Baby Paul was discharged a week ago, even though his hand was still open and oozing. I took a care package with a week’s worth of food for the whole family, including loads of baby food and formula, the day after he was released. I learned after that, he was taken back to Usakos to go and stay with his other grandmother while his parents recover. You may remember that both his parents were also badly injured when their shack burned down. I don’t know if I will ever see this baby again, but he is on my heart constantly, please continue to pray for him and has family.
Baby Joseph is such a little joy! He has a great smile, and runs out the door when he hears the food cart coming! He was due to have a skin graft surgery this past Friday, but after they had him sedated in the operating room the doctor noticed that he had sores all over the inside of his mouth, these had been caused by pneumonia. His surgery was then canceled. His mom did not find out until after he had been in recovery for awhile. So she sat crying and praying, only to find out over 4 hours later that he hadn’t had the surgery. So for now he is still just in the hospital recovering from the lung infection and waiting. This family has been in the hospital for 14 weeks now, and there is no end in sight. Pray for this family!

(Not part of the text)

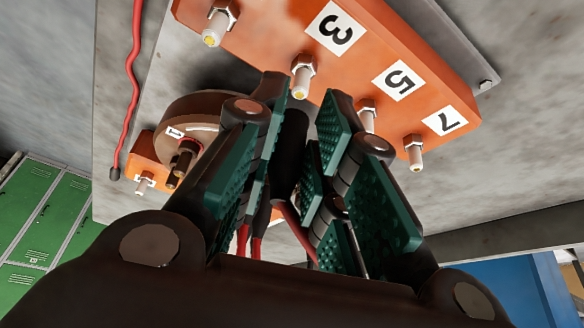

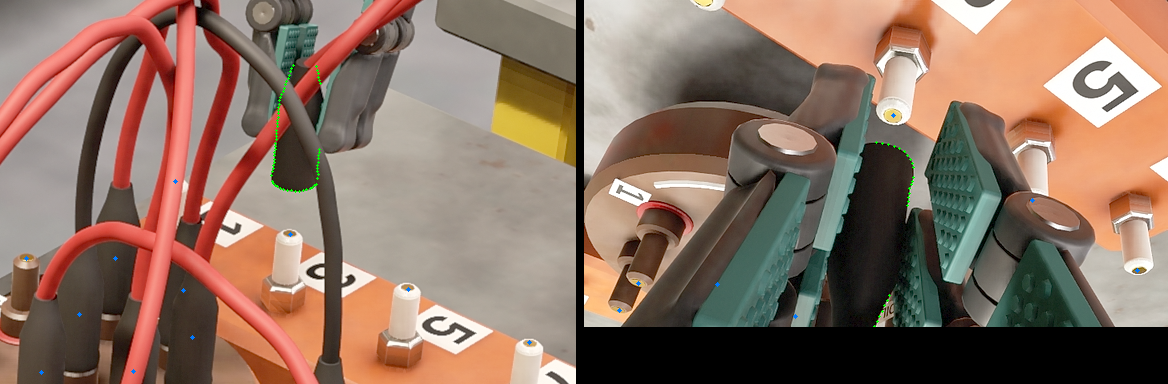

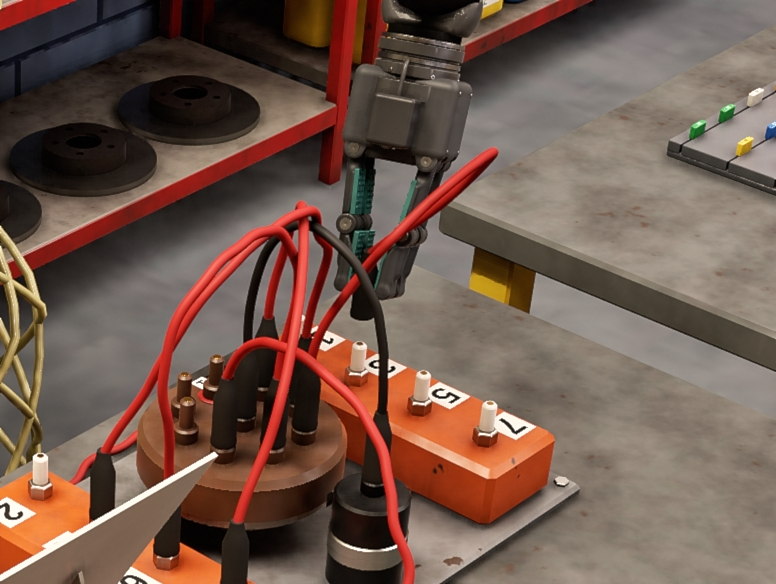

Since Paul had been sent home a new baby filled his spot in the room. Baby Lawrence was born with water on his brain. He had surgery yesterday to put a stent in to drain some of the fluid off of his brain to relieve the pressure. His mom also is a teenager and has been through so much with her little one. He is three months old. This baby is a sweet heart, he loves to smile and chat and is a very happy baby. Please pray that he heals well from the surgery, that the stent does what it is supposed to and that his brain heals and develops well. I have interacted with many young mothers in the last few years and it really stands out to me how much this young girls loves her child. She lavishes love and attention on to him.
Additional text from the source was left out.